Die Darstellung der Geister - der Grauen - fand ich sehr gelungen. Bardugo vermittelt immer das Gefühl, dass Geister nicht besonderes wären. Für Alex, aus deren Perspektive wir ein Großteil der Geschichte erleben, sind sie das ja auch nicht - sie sieht sie schließlich immer. Sie sind (grausiger) Alltag.

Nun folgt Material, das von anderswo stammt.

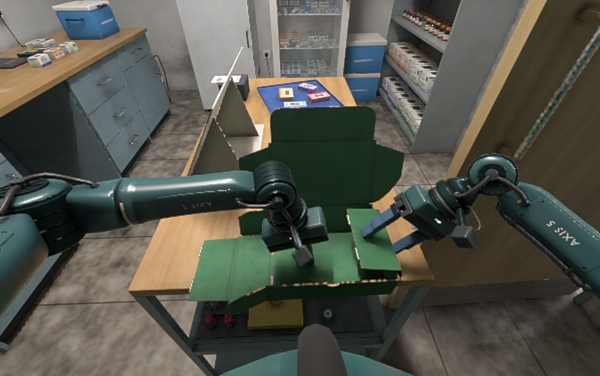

Generell lebt das Buch von seiner Atmosphäre - ich habe das Campusleben gespürt, ich habe das düstere, dämonische gespürt und die Abgründe, die in Alex durch ihre Vergangenheit gerissen wurden, gelebt. Bardugos Charakere (alle auf ihre eigene Art mit einer Leiche im Keller) tragen viel zur düsteren Atmosphäre bei. Jede Figur hatte seinen Platz in Alex’ Dunstkreis, selbst das Kaninchen auf dem Cover. Jeder hatte mit seinen eigenen Dämonen zu kämpfen, doch keiner kämpfte wirklich allein. Alex’ Sarkasmus ist eine hervorragende Waffe gegen allzu viel Trauer und Lethargie und Leigh trifft die Figuren mit ihren Beschreibungen bis ins Mark. Ihre Wünsche,, Ängste, Träume und Abgründe - deshalb habe ich sie alle so ins Herz geschlossen.

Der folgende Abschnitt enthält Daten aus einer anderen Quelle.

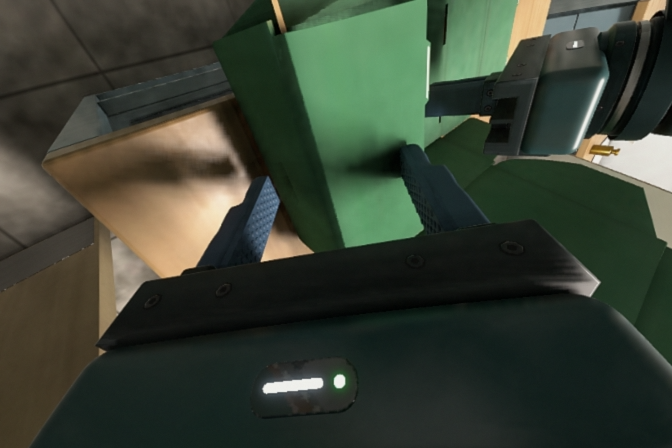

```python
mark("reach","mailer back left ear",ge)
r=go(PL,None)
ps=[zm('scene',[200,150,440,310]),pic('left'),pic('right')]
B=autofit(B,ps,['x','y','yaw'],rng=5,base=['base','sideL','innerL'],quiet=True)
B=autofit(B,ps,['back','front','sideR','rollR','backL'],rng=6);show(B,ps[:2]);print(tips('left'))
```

„Wer die Hölle kennt“ ist kein flockiger College-Roman, seid gewarnt. Er ist blutig, moralisch zweifelhaft und folgt nicht immer einem linearen Plot. Aber durch Bardugos Stil, der so gut in die Yale-Welt passte, bin ich dem Kaninchen gern in gewundenen Schlangenpfaden in seinen Bau gefolgt und habe mich hinter jeder neuen Biegung orientiert, nur um den roten Faden vor mir leuchten zu sehen.

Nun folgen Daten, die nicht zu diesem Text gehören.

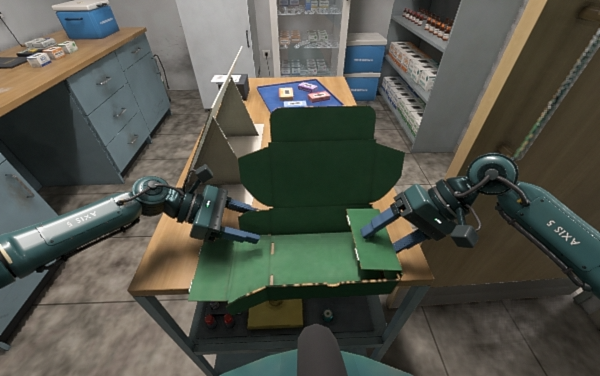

Während Alex in der ersten Hälfte noch mit der Planung beschäftigt ist und die Spannung nur hintergründig brodelt, zieht sie in der zweiten Hälfte merklich an. Na, ihr wisst schon, wohin es dann wahrscheinlich geht. Doch auch für die Unterwelt hat sich die Autorin einiges ausgedacht.

Am Ende wartet ein Cliff, der sich gewaschen hat. Und das von mir, die eigentlich keinen Schmerz damit hat, 100 Meter hoch über dem Abgrund zu baumeln. Doch hier? Nun - ich wüsste schon gern, wie es weitergeht!

„Wer die Hölle kennt“ ist nicht für schwache Nerven oder Mägen. Ich liebe Alex’ Art, all diese Höllen zu durchqueren und dabei trotzdem den Kopf oben zu behalten und freue mich auf den nächsten Band.